A lei dos pobres
por JOÃO CÉSAR DAS
NEVES
Em tempos a lei ocupava-se de culpados e
criminosos; agora trata sobretudo de inocentes em actividades pacíficas,
subitamente fora da lei. Os motivos dessas proibições e castigos são sempre
excelentes; o resultado é perda de liberdade.
Exemplo recente são os sacos de plástico,
passando de banalidade a multa. De repente, transformou-se em transgressão
grave, certamente por razões poderosas, aliás longamente escalpelizadas na
imprensa. É impressionante o esforço legislativo, inspectivo e produtivo
envolvido nesta grave questão que, até há semanas, era corrente e vulgar. Nunca
o humilde saquinho julgou merecer tanta notoriedade.
Antes desta moda eram outros os
comportamentos ordinários que mereciam a atenção das autoridades. Elas já nos
tinham protegido dos bandidos que nos queriam assassinar com brindes de
bolo-rei, gasolina com chumbo ou sabonetes sólidos e toalhas de pano em casas
de banho públicas. Se alguém perguntar, por exemplo, o que faziam os nossos
vigilantes legisladores enquanto se desenrolavam os sérios casos de corrupção e
fraude financeira agora denunciados, a resposta é que, além de decretarem a
ortografia, reprovando alunos que escrevam como sempre, andavam a erradicar os
terríveis terroristas conhecidos como fumadores ou bebés causadores de incómodos
socioeconómicos. Estes últimos foram mesmo condenados à morte, pena
alegadamente abolida em 1867.
Felizmente, hoje estamos devidamente
defendidos de algumas graves práticas criminosas como, por exemplo, guiar um
carro. As centenas de exigências, imposições e regulamentos a cumprir só para
ter automóvel, mesmo que não se atreva a andar com ele, mostram bem a
severidade dessa sinistra actividade. Ultimamente ficou mesmo proibido de
circular em certas zonas de Lisboa, talvez devido a horrores inconfessáveis
praticados pelos motoristas com carros velhos, que por isso perdem os direitos
mais básicos de cidadania: podem passar, mas a pé.

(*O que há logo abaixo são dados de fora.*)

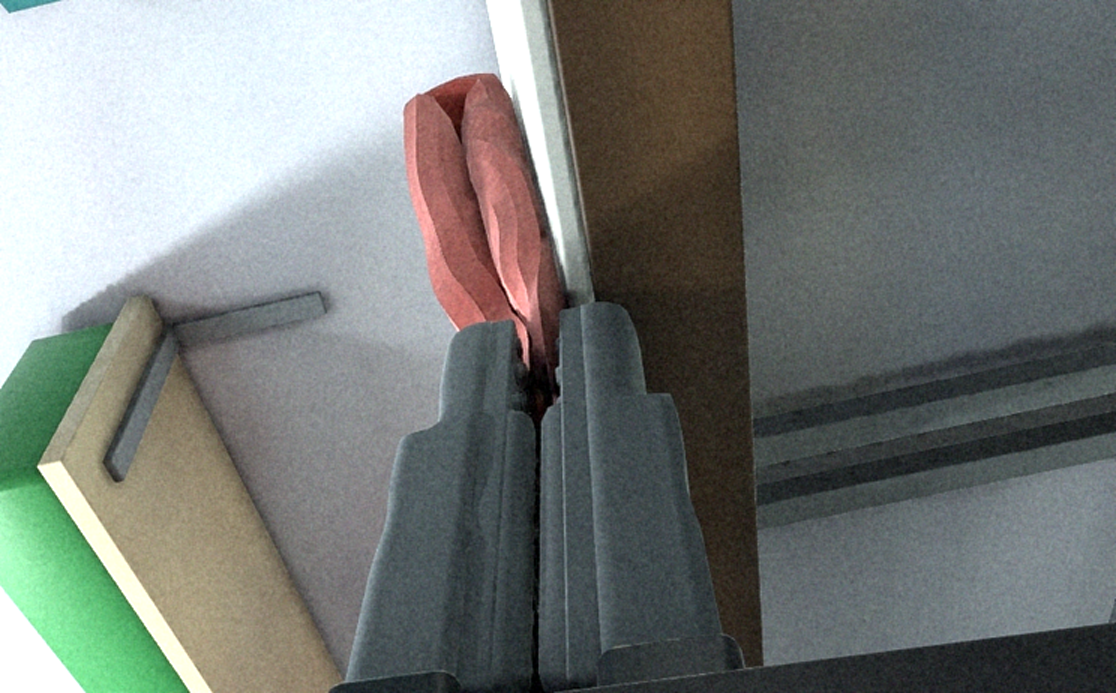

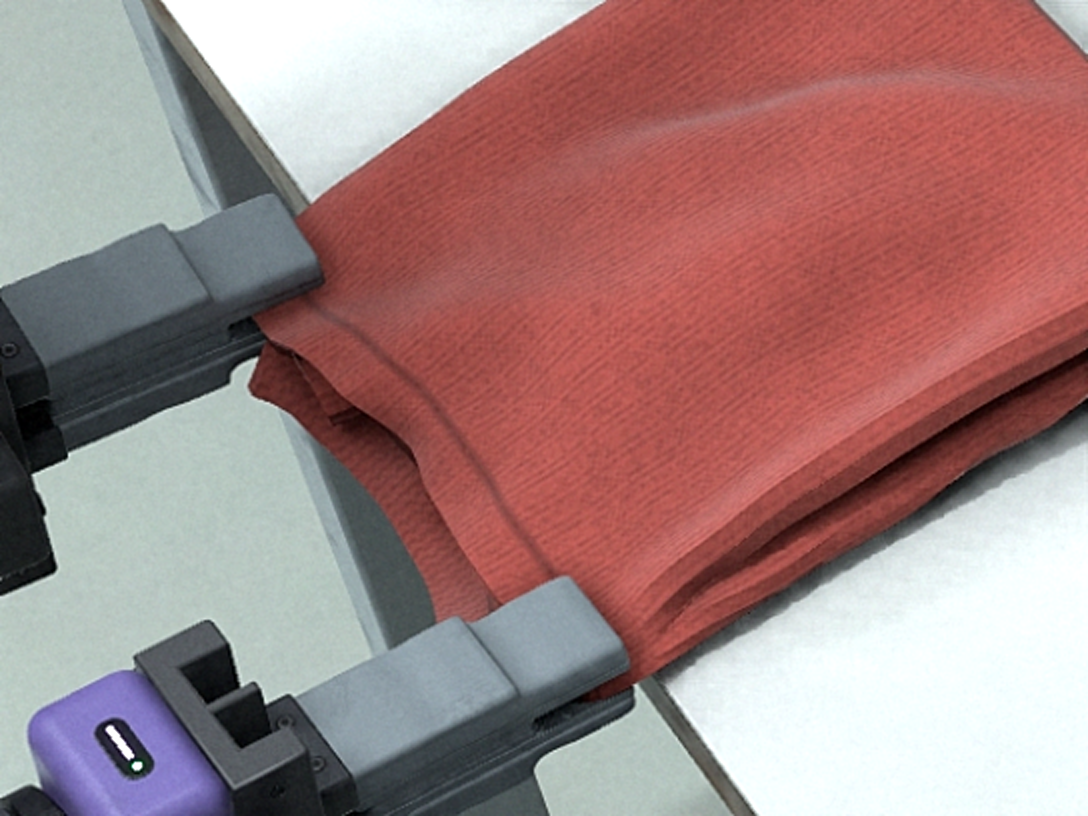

Imagine que alguém ousa vender produtos
alimentares. Nada mais perigoso, nocivo e prejudicial do que esse terrível
desplante. Ter um restaurante ou café é hoje um descaramento mais severamente
vigiado, regulado e castigado do que a maior parte dos ladrões ou meliantes. Se
os comerciantes são perseguidos, os produtores ainda serão tolerados, desde que
não se atrevam a vender fruta, legumes, lacticínios e outros produtos perigosos
sem as devidas cautelas. Se não se sujeitarem a inúmeras regras, processos,
custos e licenças, tais substâncias só servem para consumo próprio ou ofertas a
amigos. É mais complicado vender pão do que pornografia ou armas de fogo.
Se as pessoas que possuem essas comidas
irregulares as oferecerem a instituições de beneficência, aumentam ainda mais a
gravidade da sua transgressão. Porque ser pobre é, também ela, uma actividade
perigosa e, portanto, fortemente limitada por lei. Nos lares de idosos as
pessoas podem passar fome, mas não ter produtos irregularmente embalados ou
fora de prazo; podem dormir na rua, mas não em quartos sem as dimensões
estabelecidas e reguladas. Felizmente que essas inspecções não se estendem aos
bairros de lata, onde os infelizes ainda podem viver em paz... até à primeira
rusga.
Este último elemento traz uma pista para
as razões desta profusão legal sobre a vida comum: todos os regulamentos
referidos são exigências de rico, requintes de gente abastada. Nunca um
desgraçado se lembraria de tais coisas, que aliás o prejudicam gravemente. Só
os pobres deixaram de desejar um carro, que agora só pode ser novo e cheio de
extras, do seguro ao colete reflector. São as suas actividades as mais
perseguidas, da agricultura de quintal ao comércio de rua, que, pouco a pouco,
a lei se foi lembrando de proibir ou tornar proibitivo. Ninguém usa mais sacos
de plástico gratuitos do que os miseráveis, para quem tem imensas utilizações;
o seu desaparecimento complica-lhes gravemente a vida.
O Estado serve o bem comum. Assim nasce,
em geral após uma revolução contra um regime decadente. À medida que o tempo
passa, porém, os poderes públicos vão sendo capturados por interesses. Os
interesses não são maus; de facto todas as regras e legislações referidas e
outras afins têm excelentes razões de ser. O defeito dos interesses é serem
particulares. Quando o Estado cede a uma finalidade específica, gera custos
noutros lados, que a perda do sentido comunitário impede de ver. As vítimas são
sempre os fracos. Assim se instala a decadência, cheia de excelentes razões,
que terminará em nova revolução, pois o regime corrompeu-se sem notar.